“En Cambiemos te podes pelear con Macri pero no con Marcos Peña”, afirma un conocedor de la interna del PRO, aunque en realidad, cuando habla del jefe de Gabinete, se refiere a la Jefatura de Gabinete, compuesta por el tridente que lidera Peña junto con Gustavo Lopetegui y Mario Quintana.

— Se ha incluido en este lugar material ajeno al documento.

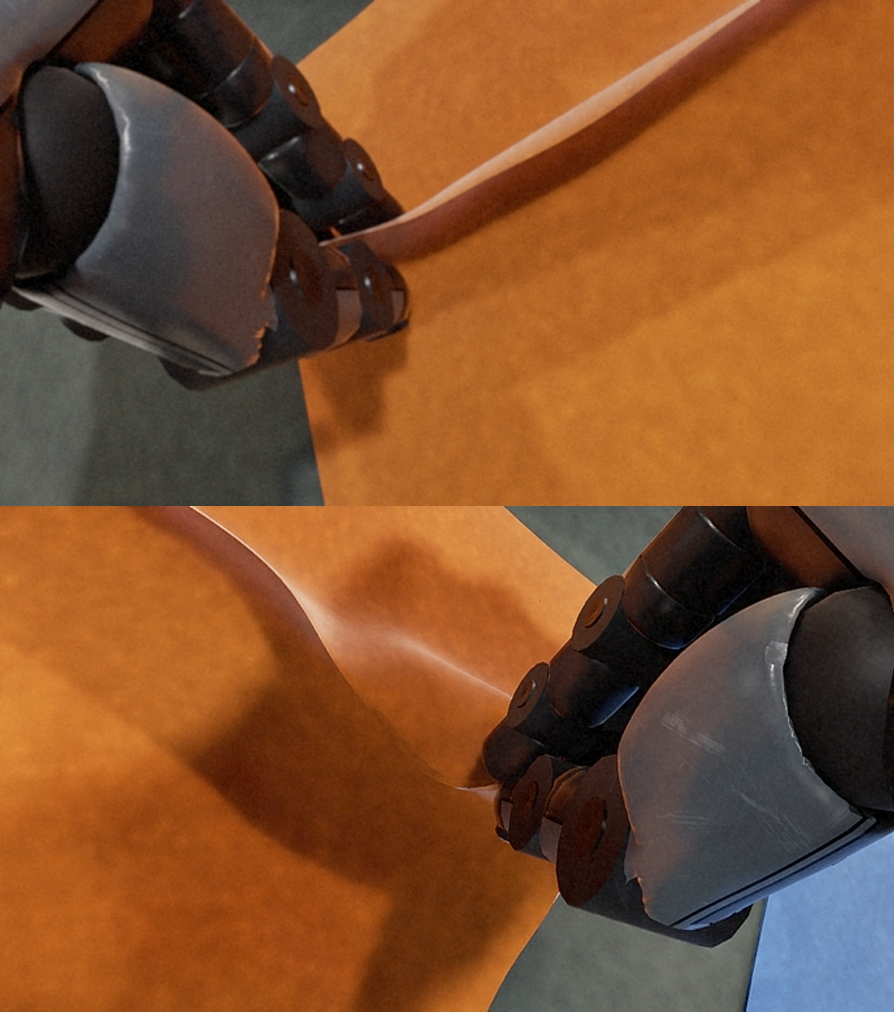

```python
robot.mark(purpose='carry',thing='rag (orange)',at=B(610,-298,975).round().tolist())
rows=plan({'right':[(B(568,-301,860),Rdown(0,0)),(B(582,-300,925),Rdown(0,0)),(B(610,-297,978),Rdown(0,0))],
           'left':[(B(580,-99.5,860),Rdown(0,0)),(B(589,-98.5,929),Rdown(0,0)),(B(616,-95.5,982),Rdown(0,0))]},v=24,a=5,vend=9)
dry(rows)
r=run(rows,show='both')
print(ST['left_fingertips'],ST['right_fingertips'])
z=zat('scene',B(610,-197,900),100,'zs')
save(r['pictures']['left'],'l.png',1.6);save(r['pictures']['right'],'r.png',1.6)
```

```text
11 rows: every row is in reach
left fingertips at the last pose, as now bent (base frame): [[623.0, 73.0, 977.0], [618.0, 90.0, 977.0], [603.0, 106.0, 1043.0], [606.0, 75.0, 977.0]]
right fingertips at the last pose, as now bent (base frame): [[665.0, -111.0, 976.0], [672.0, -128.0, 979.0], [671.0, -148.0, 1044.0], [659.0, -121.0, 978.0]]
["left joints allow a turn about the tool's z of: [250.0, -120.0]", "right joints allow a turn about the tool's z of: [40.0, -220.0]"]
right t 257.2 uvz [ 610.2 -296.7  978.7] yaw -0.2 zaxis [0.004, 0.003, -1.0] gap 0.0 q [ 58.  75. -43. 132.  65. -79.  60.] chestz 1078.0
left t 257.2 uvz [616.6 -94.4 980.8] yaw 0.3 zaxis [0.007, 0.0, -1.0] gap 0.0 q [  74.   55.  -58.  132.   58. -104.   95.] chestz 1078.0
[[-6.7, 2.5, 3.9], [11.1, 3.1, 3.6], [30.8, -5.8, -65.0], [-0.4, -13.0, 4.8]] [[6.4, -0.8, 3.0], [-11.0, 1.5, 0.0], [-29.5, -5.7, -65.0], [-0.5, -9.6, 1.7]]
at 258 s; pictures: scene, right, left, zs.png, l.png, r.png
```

Ellos tres son Macri, son su voz y su brazo ejecutor, son, en una sola triada, todos sus ministros. La jefatura de Gabinete barrió a Alfonso Prat Gay por su insubordinación y sus constantes desafíos, como cuando faltaba a las reuniones de Gabinete en las que no estaba Macri; y decidía entonces mandar a su segundo, Pedro Lacoste. Su pretensión de autonomía le costó el cargo, al igual que a Carlos Melconian.
El ex titular del Banco Nación venía acompañando a Mauricio Macri desde hace más de una década, su largo recorrido y su línea directa con el mandatario le otorgaban a Melconian la posibilidad de moverse por fuera del esquema de riguroso control que aplican Peña, Quintana y Lopetegui, los cuales dieron una muestra más de su autoridad y lo reemplazaron por Javier González Fraga.
Las tensiones fueron aumentando desde fines del año pasado, cuando el economista fue obligado a reportar a Quintana los movimientos diarios del banco, cuando antes lo hacía directamente con Macri. Incluso Melconian puso cierta resistencia a que el Banco Nación financiara al Tesoro Nacional con unos $70.000 millones de una letra intransferible.
Con esa guerra ya declarada, Melconian se había permitido incluso cuestionar públicamente el rumbo de la economía, llegando a reclamar por el crecimiento del déficit fiscal y el nivel de endeudamiento, sumado a eso, su falta de sintonía con la coordinación interministerial sellaron su salida.